Owing to the potential risks to the CV system, the CVC should be appropriately controlled in dialysis patients. However, methods for reversing the impact of calcified valves are limited. The aim of the current medical treatment of CVC emphasizes the control and prevention of CKD-MBD, namely, the stabilization of the serum levels of calcium, phosphate, and PTH42,57. Calcimimetics, calcitriol, and vitamin D analogs are used to treat secondary hyperparathyroidism in dialysis patients58. Although vitamin D analogs decrease serum PTH levels, they also induce calcification by elevating serum calcium and phosphate levels59. Therefore, calcimimetics such as cinacalcet activate receptors on the parathyroid gland and thus lower the levels of PTH, serum calcium, and phosphate have been introduced. However, a randomized controlled trial and meta-analysis did not find significant reductions in all-cause mortality, CV mortality, or major adverse CV events in dialysis patients receiving cinacalcet therapy60,61. Calcium-based and non-calcium-based phosphate binders are widely used62. Non-calcium-based phosphate binders, such as sevelamer, were found to be associated with lower all-cause mortality than calcium-based phosphate binders in one study63, whereas another study found no significant benefit on CV mortality64. Owing to the failure of traditional therapies, novel treatments have emerged to control CVC in patients with CKD or on dialysis. For example, serum alkaline phosphate levels have been correlated with CVC in HD patients65, and serum albumin levels have been shown to be predictors of CVC severity in dialysis patients66. In addition, a novel calcification inhibitor, SNF472, has entered clinical trials67.

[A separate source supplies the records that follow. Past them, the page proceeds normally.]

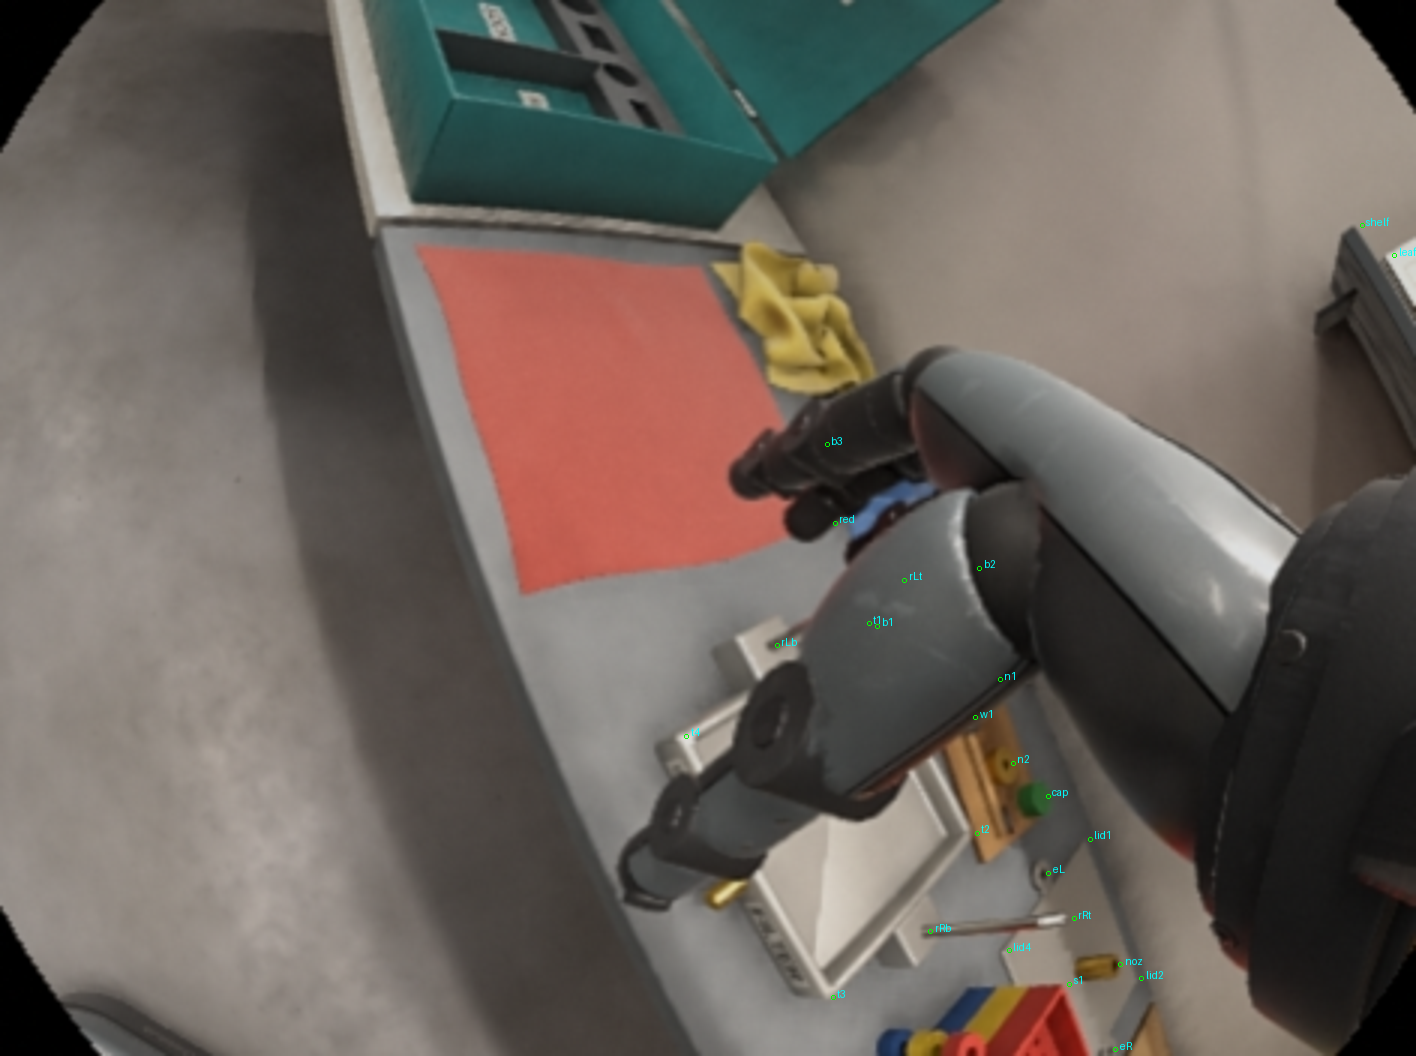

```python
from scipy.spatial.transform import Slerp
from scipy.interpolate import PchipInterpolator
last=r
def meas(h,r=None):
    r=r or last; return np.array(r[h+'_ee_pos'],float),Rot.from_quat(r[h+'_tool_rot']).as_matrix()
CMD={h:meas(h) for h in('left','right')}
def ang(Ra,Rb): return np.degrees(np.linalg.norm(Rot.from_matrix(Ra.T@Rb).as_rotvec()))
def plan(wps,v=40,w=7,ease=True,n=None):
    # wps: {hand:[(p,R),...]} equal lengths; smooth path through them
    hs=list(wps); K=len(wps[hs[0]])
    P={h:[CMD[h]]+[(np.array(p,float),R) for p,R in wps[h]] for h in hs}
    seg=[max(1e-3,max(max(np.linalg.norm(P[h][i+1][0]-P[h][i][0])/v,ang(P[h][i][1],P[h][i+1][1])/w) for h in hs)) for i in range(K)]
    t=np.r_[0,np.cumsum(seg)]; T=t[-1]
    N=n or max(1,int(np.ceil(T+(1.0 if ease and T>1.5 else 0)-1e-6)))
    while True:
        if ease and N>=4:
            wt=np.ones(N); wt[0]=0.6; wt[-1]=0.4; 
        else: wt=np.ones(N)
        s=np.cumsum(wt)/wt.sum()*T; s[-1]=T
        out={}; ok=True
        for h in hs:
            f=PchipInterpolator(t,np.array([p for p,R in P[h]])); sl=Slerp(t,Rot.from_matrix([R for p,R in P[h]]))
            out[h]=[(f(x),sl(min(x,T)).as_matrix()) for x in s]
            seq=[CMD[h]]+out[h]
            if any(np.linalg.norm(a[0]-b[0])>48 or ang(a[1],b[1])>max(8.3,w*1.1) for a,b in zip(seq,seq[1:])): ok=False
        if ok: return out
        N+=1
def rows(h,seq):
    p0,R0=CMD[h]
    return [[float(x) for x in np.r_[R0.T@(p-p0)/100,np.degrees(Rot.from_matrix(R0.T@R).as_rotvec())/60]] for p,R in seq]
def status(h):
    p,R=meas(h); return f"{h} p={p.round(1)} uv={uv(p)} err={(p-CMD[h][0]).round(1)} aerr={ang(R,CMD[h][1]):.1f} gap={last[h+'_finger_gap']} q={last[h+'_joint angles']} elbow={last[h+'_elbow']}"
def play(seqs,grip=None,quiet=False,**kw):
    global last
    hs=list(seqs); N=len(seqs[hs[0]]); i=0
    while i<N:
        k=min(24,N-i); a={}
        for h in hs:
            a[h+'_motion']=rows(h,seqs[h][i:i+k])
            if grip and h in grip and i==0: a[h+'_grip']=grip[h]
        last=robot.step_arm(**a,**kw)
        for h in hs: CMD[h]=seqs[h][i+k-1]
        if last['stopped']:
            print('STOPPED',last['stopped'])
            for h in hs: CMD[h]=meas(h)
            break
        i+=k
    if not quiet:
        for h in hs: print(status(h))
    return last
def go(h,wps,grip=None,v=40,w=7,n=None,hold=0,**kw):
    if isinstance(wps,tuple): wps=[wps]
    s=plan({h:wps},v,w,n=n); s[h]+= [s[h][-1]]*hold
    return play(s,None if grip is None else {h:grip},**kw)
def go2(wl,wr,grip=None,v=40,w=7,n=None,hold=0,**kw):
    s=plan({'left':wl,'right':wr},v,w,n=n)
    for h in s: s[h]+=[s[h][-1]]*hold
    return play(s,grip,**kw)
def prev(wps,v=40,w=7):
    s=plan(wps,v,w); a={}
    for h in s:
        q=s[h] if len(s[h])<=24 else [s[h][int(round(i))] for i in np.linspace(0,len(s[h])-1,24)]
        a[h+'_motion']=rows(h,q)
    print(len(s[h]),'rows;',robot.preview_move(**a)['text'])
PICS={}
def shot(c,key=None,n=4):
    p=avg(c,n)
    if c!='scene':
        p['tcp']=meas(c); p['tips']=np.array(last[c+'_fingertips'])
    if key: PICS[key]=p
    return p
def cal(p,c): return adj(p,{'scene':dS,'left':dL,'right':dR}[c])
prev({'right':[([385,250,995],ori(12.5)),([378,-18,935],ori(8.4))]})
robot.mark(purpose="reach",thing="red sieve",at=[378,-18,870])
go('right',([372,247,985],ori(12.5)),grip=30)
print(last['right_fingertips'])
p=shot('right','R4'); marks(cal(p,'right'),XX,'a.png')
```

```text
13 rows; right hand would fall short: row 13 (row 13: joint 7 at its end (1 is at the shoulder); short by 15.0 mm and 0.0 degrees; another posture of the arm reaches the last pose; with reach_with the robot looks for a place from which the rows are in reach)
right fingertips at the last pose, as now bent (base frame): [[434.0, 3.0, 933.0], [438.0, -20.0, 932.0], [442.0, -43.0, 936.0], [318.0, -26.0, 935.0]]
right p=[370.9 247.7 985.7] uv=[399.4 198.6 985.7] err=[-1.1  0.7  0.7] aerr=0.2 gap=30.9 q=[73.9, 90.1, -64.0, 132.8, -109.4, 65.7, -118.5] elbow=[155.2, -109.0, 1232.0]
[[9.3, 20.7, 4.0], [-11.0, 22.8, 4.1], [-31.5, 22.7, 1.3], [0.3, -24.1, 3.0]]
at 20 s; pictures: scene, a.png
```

This study had several limitations. First, because of the relatively strict inclusion criteria and the limited number of previous studies, the analysis included only 10 studies, and the majority of patients included in the studies were from Asia, which may have led to publication bias and restricted the applicability of this meta-analysis to different populations. Second, the adjustments for covariates between the studies were different, and the heterogeneity in the comparisons of CV mortality may have influenced the robustness of the results. Third, the relatively short median dialysis time may have prevented the detection of certain CV diseases, which typically require a long period of development.

Conclusion

This article summarizes recent findings regarding the association between CVC and prognosis in dialysis patients and reviews the factors and mechanisms involved in the development of CVC. These results indicate that CVC is associated with higher all-cause and CV mortality in patients undergoing dialysis, whether HD or PD patients. Patients with MVC had a higher all-cause mortality than those with AVC. Further research is required to develop new treatments and to elucidate the mechanisms involved in the development of CVC.